Une colonne d’une centaine de véhicules de transport de troupes, précédés de jeeps surmontées de mitrailleuses, quitte Beni, dans le Nord-Kivu, pour la cité de Komanda, en Ituri, soulevant la poussière jaune de cet axe routier dangereux et angoissant de 105 kilomètres.
Sur cette route, stratégique pour les échanges commerciaux entre les deux provinces, des rebelles du groupe ADF, présenté par l’organisation jihadiste Etat islamique (EI) comme sa branche en Afrique centrale (ISCAP), commettent depuis 2014 des exactions d’une extrême violence sur des civils, principalement à l’arme blanche.
De part et d’autre de la Nationale 4, d’Eringeti jusqu’à Komanda, des châssis de véhicules noircis par le feu, des squelettes de motos calcinées, témoignent des violences commises dans la région.
Des habitations abandonnées sont envahies par de l’herbe sauvage. Leurs occupants les ont quittées depuis plusieurs mois.
Sur le trajet, difficile d’apercevoir, même au loin, des animaux domestiques qui généralement errent d’une case à une autre dans ces villages de planteurs de cacao et de café.
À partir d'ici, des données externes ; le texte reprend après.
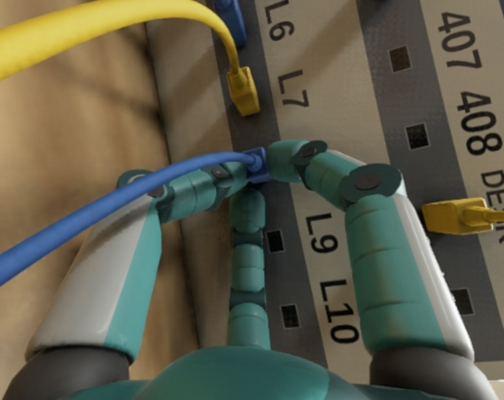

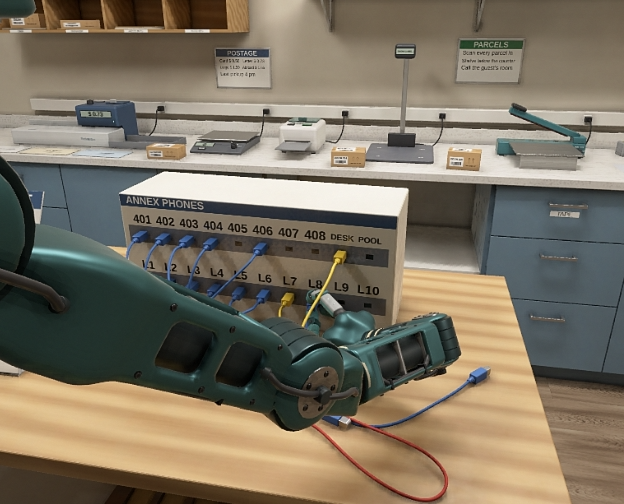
– « Guerre asymétrique » –
A hauteur de la localité Mayi-Moya, quasiment à mi-chemin, le convoi tombe sur des traces fraîches de sang, mêlées à de la farine de maïs, puis sur des taxis-motos qui transportent quatre corps de victimes. Des ADF ont tendu une embuscade à ces voyageurs qui se rendaient à Eringeti sans escorte et les ont tués.
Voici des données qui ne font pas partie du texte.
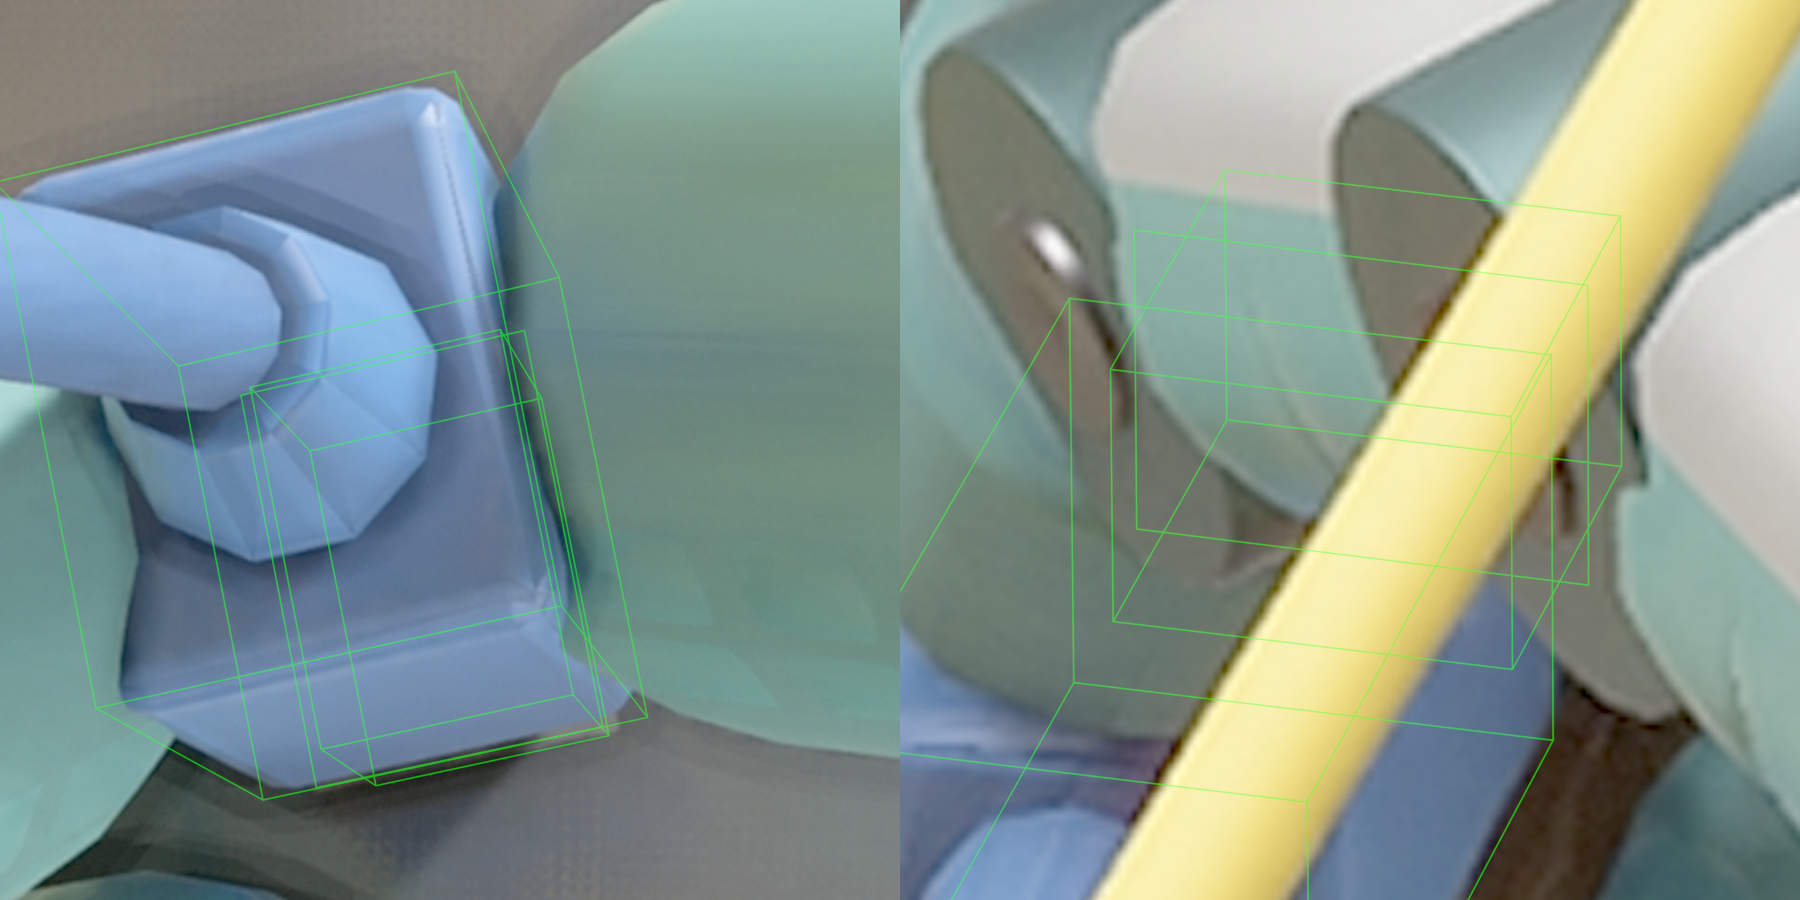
En réaction, l’armée a déployé sa nouvelle unité canine pour les poursuivre dans la profondeur de la forêt dense qui sert de lieu de retraite aux assaillants après chaque exaction sur des civils.
Mais les ADF attaquent souvent dans le silence de la nuit, quelquefois ils ciblent les positions isolées de l’armée. Dans leur stratégie, les ADF évitent des combats au corps à corps avec les forces régulières.
Chaque fois qu’ils sont défaits, les ADF, menant une « guerre asymétrique », s’attaquent aux civils afin de les opposer aux forces armées, regrette le général-major Camille Bombele, coordonnateur des opérations militaires conjointes en cours avec l’armée ougandaise dans cette zone.
« Ce sont des jihadistes », cherchant à convertir la population à l’islamisme radical, explique le général-major Bombele. « Ils n’ont pas besoin que les gens soient des catholiques, des protestants, des paisibles citoyens », dit-il.
Afin de sécuriser davantage ce trajet, de nouvelles unités de l’armée ont été déployées en plusieurs points de la route. Les chefs des opérations dans les deux territoires ont tenu une réunion de commandement pour planifier la protection des civils, qui subissent des représailles des ADF en marge des opérations en cours avec l’armée ougandaise.
A 7 kilomètres de Komanda, dans le village de Ngombenyama, le convoi croise des habitants qui reviennent des champs ou des enfants qui jouent devant les maisons.
« Nous sommes ravis de voir la présence des militaires dans notre chefferie de Walese Vokutu. Ça nous rassure ! Nous espérons que la paix sera rétablie. C’est le souhait de la population », déclare Paul Atibo Yope, chef de cette « chefferie » (entité administrative), visiblement soulagé par cette présence militaire.